A woman took his ticket, checked it against his passport, waved him through. Thank you, Mr. Hammer. With those friendly, cheerless words he was back in that reassuring world where his money accomplished things effortlessly and his name was magically known. He had no appetite for it. Tomorrow he would briefly be a somebody again; in London, in his perfect little house, sleeping between sheets freshly washed and pressed by a housekeeper who anticipated every tiny thing he might need. He could barely accept the thought, it seemed so ludicrous.
Well, it might not be for long. He was due to see Sander in five days’ time.
Row twenty-seven. Way back, past twenty-six rows of faces looking up at the last man to board and finding him fascinating, in his crumpled clothes with the bloodstains at his neck. His seat was on the aisle, next to a serious teenager in glasses who was already intently studying his book. In Russian, a hardback. Hammer sat down, settled into his tiny space, took his phone from his pocket, and vainly pressed the power button. The screen stayed black.
Natela. He could barely bring himself to think of her. His sense of powerlessness was complete.
He leaned forward and looked across for the last time at Geo
rgia. Three days he had lasted. Three days was a humiliation; he should have entrusted the job to someone who knew this world well enough not to stomp all over it. Moscow. That was it. He would go to Moscow, enlist the help of Mr. V. He could be persuaded. Probably he knew people here who could help Natela, find Ben.
Cabin crew busied themselves. Hammer twisted in his seat and vainly imagined rushing for the rear exit, overpowering a steward, opening the door, and dropping to the tarmac. Who was he kidding? He was fifty-eight, and exhausted. His body was a dead loss, and his brain had failed him.
At the other end of the plane a man in a fluorescent yellow jacket came on board with the flight manifest and took it into the cockpit. When he was done, he would leave and the doors would close and that would be that. Hammer closed his eyes and tried to accept the finality. Opened them again and tried to imagine spending the next four hours motionless in this seat.
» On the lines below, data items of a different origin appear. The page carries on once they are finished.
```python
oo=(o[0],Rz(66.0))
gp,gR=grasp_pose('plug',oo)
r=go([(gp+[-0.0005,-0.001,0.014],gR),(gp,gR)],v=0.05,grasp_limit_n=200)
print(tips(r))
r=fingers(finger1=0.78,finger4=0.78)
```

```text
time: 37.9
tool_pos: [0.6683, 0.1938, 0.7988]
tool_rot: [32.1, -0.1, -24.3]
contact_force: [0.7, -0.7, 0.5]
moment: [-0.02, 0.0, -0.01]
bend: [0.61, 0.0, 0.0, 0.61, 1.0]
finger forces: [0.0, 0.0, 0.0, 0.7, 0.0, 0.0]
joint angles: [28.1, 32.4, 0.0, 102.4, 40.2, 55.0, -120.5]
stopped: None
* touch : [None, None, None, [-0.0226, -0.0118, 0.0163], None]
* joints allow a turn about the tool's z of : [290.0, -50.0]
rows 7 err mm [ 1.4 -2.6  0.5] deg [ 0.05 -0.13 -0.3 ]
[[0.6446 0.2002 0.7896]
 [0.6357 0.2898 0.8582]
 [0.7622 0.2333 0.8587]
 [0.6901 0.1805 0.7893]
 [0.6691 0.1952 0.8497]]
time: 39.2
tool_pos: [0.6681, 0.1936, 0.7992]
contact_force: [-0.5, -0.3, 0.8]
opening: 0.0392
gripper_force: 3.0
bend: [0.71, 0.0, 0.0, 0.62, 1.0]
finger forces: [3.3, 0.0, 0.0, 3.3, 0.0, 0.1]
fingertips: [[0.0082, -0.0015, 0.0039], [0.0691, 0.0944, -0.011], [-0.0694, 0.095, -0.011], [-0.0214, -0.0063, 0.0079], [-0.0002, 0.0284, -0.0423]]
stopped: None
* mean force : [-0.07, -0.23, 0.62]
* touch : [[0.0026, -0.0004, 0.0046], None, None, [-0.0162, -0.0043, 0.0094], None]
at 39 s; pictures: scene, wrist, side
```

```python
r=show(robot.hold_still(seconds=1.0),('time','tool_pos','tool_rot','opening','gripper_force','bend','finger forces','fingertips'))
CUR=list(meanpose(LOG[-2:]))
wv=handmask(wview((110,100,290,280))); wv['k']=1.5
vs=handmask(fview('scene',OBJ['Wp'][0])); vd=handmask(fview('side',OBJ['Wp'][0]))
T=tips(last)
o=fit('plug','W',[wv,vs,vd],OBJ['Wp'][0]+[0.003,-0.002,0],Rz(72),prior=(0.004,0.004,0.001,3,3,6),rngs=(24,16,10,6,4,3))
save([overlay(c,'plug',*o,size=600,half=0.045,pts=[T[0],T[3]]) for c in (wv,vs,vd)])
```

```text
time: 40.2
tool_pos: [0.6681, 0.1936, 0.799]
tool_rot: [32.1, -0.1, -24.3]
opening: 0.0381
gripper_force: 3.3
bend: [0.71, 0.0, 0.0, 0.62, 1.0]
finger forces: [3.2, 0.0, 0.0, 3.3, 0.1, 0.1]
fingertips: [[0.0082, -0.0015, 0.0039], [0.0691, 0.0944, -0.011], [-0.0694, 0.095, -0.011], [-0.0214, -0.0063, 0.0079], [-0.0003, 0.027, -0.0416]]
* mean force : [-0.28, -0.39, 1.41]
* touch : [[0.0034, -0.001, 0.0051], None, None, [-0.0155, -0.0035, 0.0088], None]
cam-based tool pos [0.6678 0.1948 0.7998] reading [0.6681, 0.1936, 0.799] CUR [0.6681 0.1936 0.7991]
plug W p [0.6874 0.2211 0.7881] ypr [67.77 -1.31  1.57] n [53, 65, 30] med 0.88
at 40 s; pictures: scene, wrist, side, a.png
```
Then the woman who had checked his ticket appeared in the doorway and caught the attention of a steward. The steward called over a stewardess, and the three conferred, looking up at the passengers from time to time, before finally the stewardess made her way down the aisle. An overbooking, Hammer assumed, or some problem with the luggage. But she didn’t stop until she reached him.
“Mr. Hammer,” she said, squatting down and talking quietly, confidentially, in the most discreet of German accents. “I must tell you that, if you wish, you may leave the plane.”
“If I wish.”
“If you wish.”
“I wish.”
He unbuckled his safety belt, got his things together, and, before she changed her mind, walked as fast as he could back down the aisle, conscious of all the eyes on his back. The crew, uncertain what to do, wished him a pleasant evening.
By the gate were Vekua and the policeman. Her arms were crossed, her lips tightly pressed into a line, and she watched him with a burning look. At first Hammer didn’t recognize the two men standing opposite them, one burly, the other scruffy and pale, but then it came to him: the big one was Iosava’s man. The goon who had driven him to Iosava’s house.